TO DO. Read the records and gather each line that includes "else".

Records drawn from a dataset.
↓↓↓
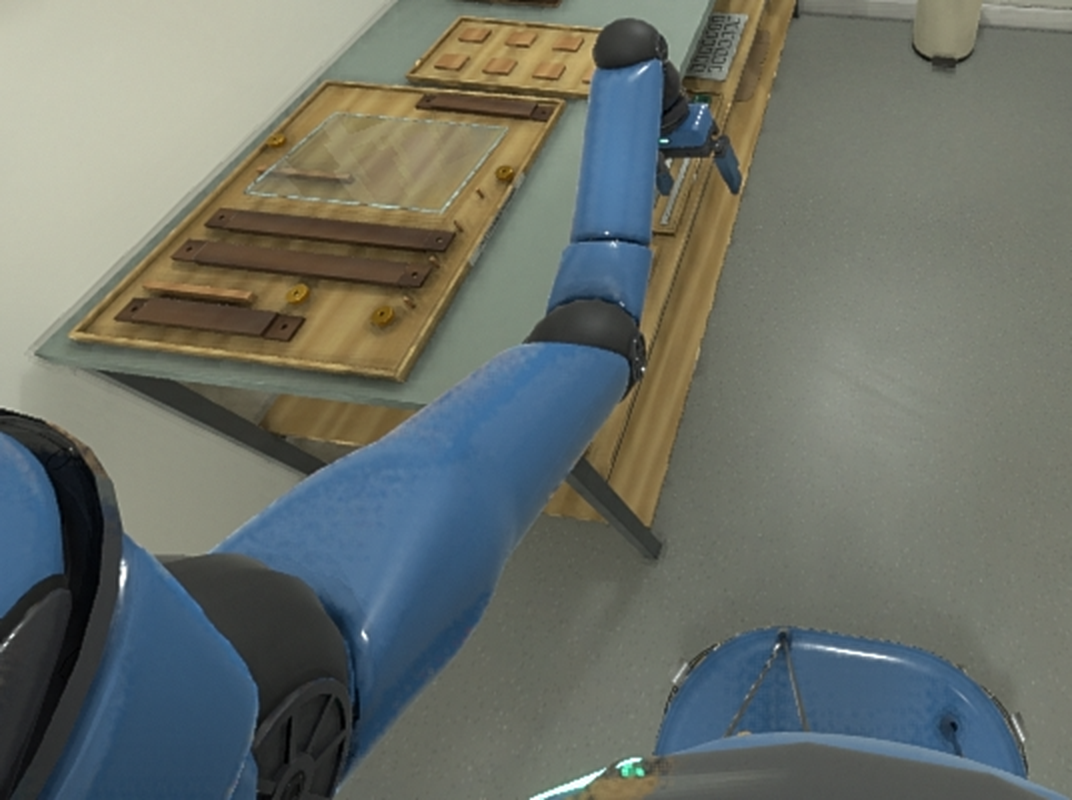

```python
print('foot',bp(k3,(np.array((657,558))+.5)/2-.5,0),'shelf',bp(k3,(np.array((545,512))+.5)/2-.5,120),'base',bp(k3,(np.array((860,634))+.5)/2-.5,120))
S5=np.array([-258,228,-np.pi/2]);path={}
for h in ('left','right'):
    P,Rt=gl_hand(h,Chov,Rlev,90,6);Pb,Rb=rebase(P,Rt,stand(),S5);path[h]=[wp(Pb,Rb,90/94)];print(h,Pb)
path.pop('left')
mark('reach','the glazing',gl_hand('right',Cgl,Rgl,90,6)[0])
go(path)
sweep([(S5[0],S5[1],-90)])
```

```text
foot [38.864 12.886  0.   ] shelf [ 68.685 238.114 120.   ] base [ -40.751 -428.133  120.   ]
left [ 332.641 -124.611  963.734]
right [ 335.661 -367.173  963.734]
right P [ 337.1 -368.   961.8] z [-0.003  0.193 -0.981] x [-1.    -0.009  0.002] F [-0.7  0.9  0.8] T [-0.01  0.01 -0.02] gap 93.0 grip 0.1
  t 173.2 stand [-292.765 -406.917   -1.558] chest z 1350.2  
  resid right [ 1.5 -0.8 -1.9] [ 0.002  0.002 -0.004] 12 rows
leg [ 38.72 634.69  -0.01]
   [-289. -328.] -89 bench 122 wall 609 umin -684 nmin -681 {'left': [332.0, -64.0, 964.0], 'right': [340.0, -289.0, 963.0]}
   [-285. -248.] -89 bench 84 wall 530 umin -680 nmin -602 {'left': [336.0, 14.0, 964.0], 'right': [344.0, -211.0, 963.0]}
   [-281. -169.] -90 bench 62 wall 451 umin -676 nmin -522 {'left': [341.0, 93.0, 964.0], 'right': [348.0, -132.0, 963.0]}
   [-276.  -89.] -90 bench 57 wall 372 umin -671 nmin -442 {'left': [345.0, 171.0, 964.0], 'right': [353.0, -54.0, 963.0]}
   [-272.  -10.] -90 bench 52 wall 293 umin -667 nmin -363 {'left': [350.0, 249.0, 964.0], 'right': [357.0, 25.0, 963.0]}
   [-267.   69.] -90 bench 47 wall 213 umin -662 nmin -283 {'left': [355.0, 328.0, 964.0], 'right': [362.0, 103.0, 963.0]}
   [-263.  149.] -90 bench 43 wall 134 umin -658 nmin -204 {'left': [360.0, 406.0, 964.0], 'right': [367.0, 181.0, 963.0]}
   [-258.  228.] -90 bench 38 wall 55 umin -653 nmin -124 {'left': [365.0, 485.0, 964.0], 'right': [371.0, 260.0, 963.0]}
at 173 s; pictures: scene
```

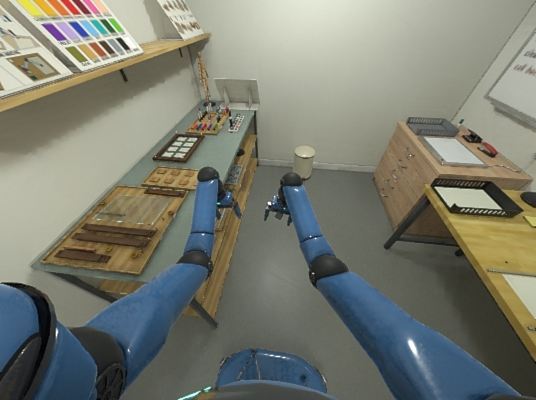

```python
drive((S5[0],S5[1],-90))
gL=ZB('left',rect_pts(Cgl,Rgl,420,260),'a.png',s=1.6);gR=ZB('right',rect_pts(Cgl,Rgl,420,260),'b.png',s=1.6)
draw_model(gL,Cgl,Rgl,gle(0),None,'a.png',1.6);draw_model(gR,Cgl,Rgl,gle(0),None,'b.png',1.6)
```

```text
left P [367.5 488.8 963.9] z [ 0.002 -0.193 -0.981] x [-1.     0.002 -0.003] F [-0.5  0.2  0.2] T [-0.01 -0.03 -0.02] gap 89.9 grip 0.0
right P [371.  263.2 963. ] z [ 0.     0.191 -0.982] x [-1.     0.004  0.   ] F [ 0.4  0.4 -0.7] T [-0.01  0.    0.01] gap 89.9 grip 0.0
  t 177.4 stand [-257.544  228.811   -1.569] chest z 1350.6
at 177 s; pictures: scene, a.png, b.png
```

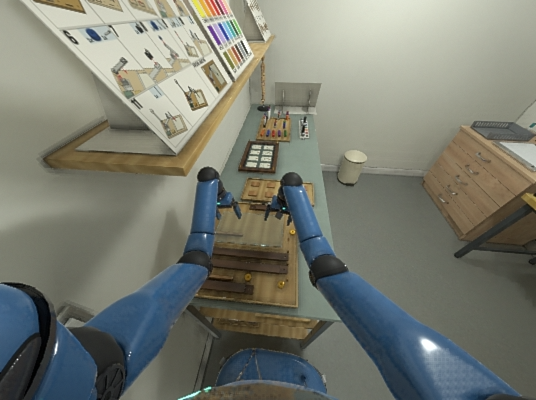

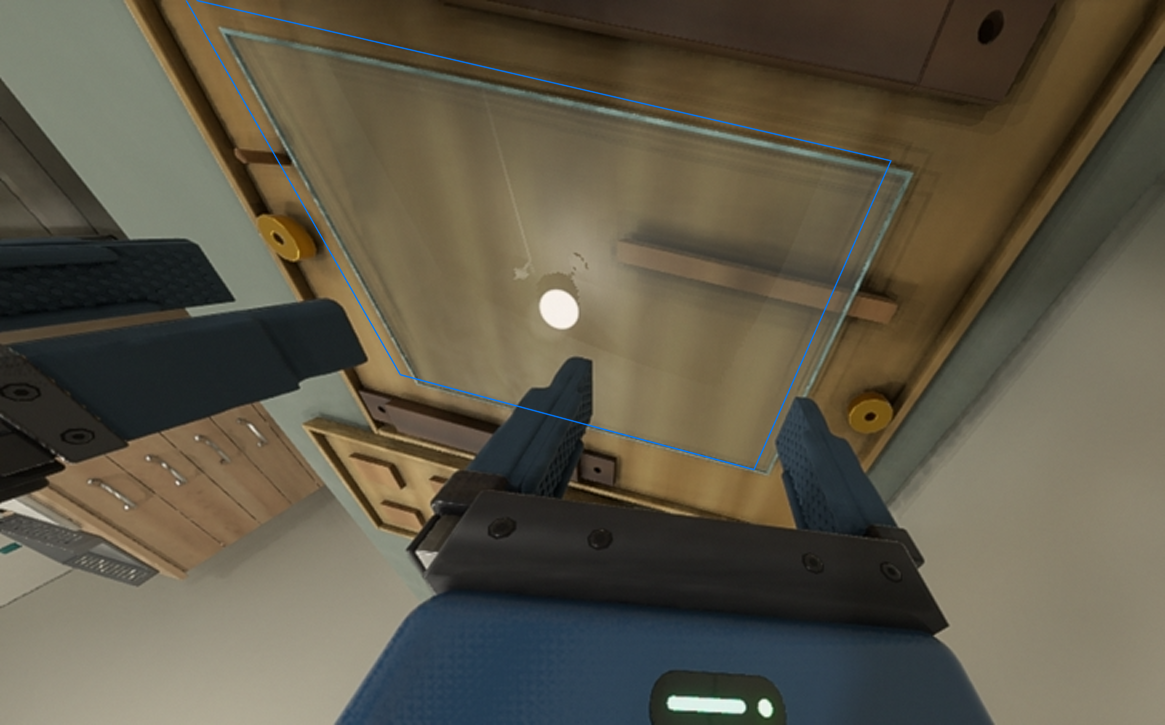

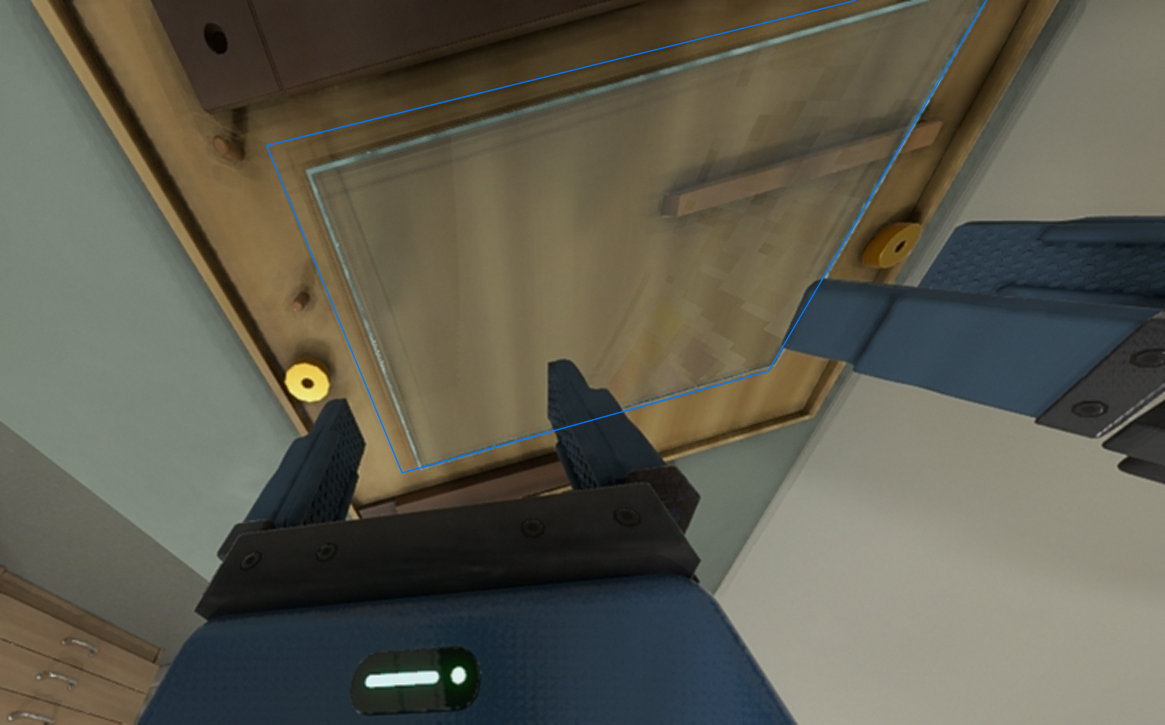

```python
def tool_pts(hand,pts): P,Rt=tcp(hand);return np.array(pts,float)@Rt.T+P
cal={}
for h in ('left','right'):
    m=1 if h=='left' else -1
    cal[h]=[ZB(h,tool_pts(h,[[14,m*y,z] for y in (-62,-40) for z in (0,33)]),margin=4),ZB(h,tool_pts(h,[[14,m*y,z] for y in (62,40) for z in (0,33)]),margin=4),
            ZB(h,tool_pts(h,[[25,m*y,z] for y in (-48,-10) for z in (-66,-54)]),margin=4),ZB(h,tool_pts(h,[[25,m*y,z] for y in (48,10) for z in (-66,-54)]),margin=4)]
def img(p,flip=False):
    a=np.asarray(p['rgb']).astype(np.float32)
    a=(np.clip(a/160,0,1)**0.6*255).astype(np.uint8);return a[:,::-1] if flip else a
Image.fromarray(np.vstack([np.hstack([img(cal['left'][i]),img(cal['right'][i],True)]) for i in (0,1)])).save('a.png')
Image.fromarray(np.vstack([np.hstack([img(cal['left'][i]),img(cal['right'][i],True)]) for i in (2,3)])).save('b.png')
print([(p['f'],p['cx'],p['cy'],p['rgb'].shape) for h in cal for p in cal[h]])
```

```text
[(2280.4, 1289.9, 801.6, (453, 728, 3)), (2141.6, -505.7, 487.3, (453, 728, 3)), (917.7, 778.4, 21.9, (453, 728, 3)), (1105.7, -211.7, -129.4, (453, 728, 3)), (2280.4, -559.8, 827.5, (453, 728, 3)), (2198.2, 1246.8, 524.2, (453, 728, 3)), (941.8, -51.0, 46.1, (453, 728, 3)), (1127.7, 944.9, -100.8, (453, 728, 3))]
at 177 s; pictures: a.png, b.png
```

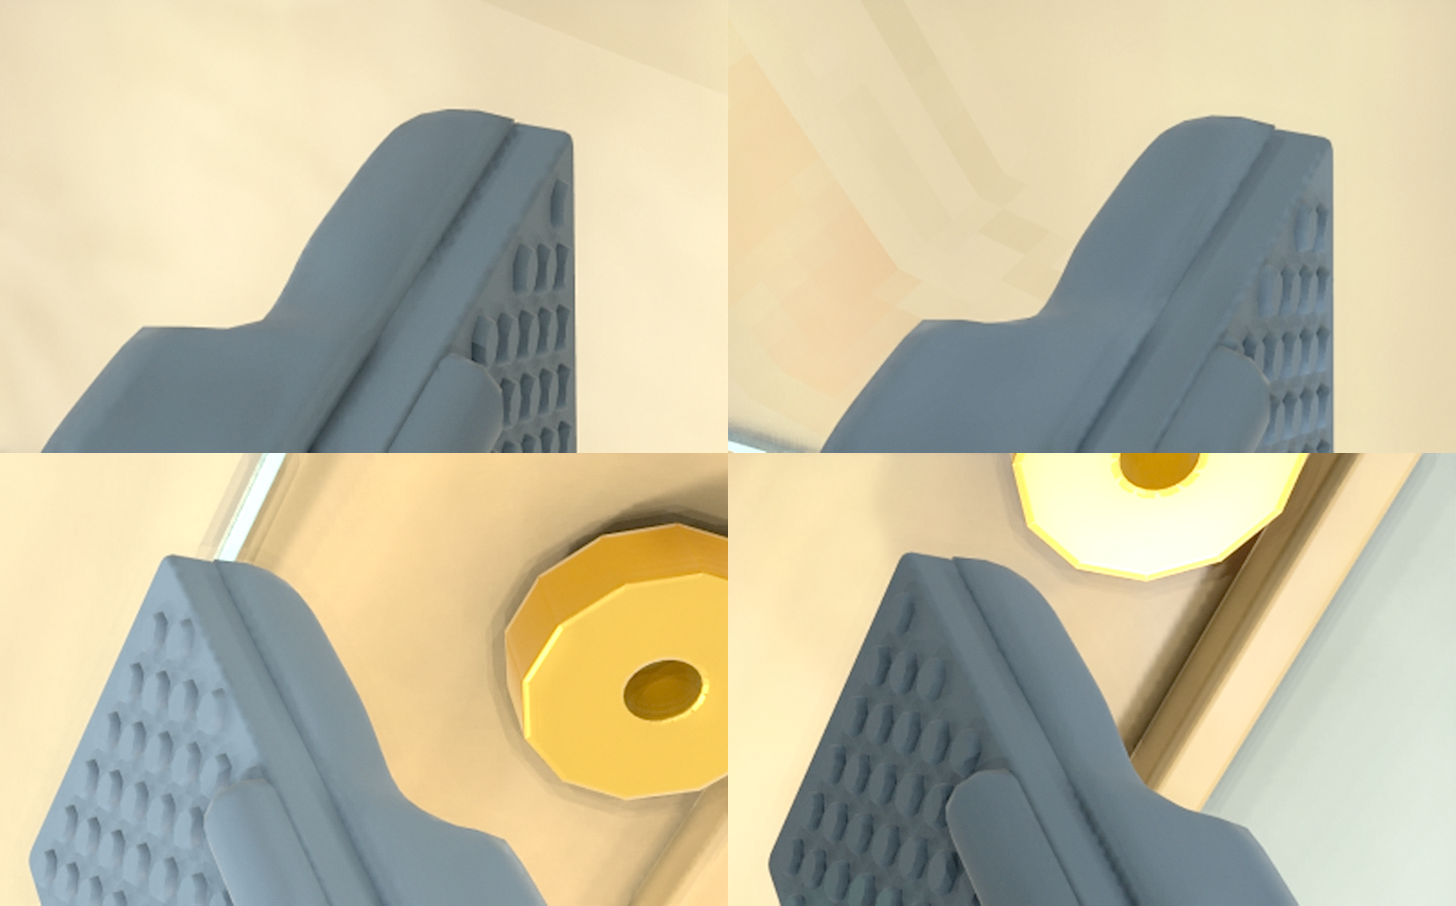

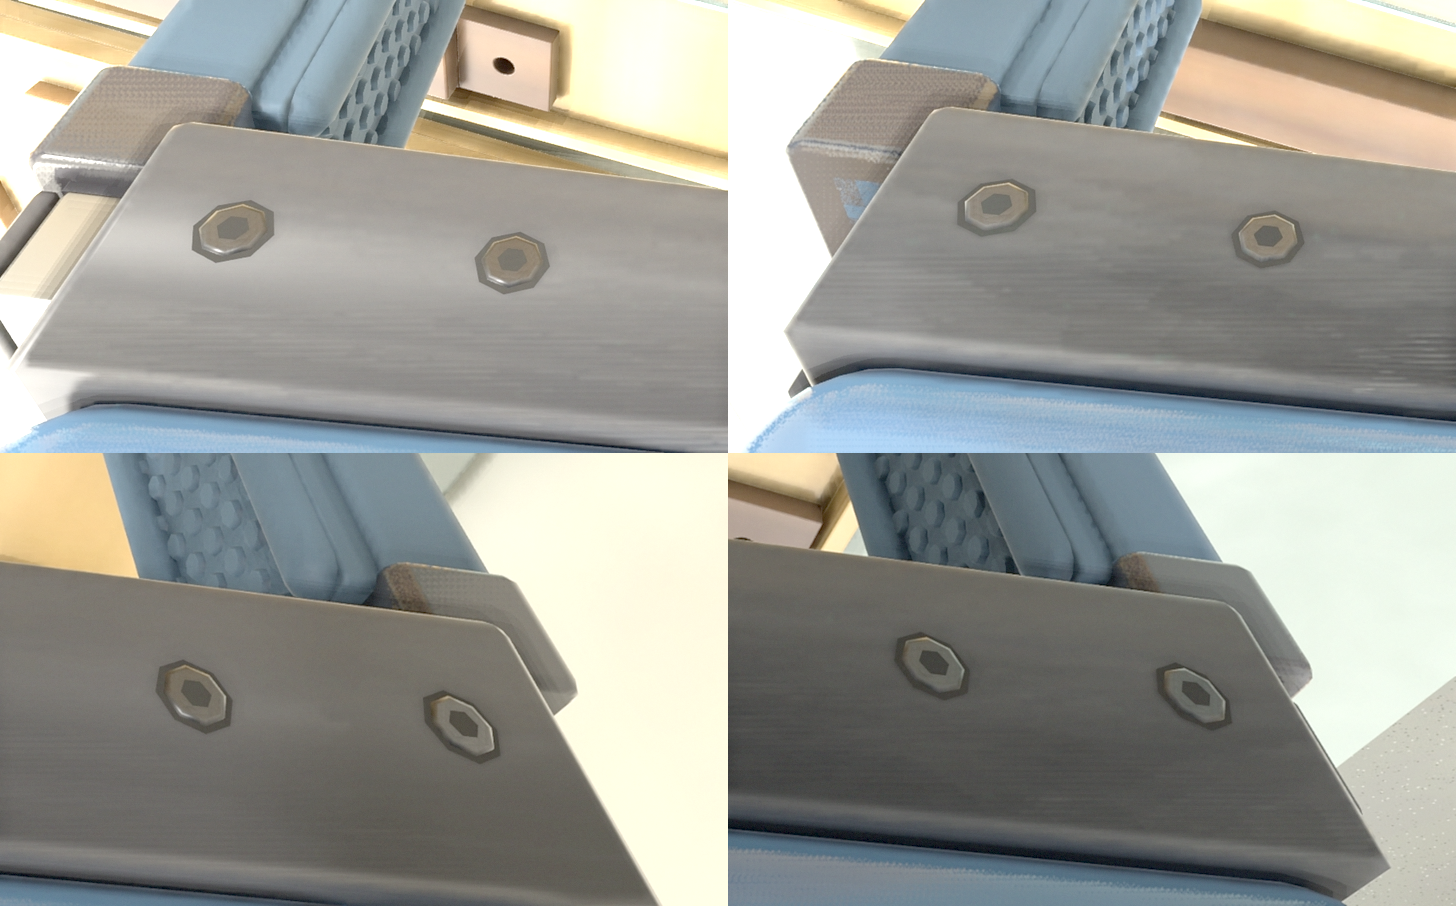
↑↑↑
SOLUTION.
    m=1 if h=='left' else -1
    a=(np.clip(a/160,0,1)**0.6*255).astype(np.uint8);return a[:,::-1] if flip else a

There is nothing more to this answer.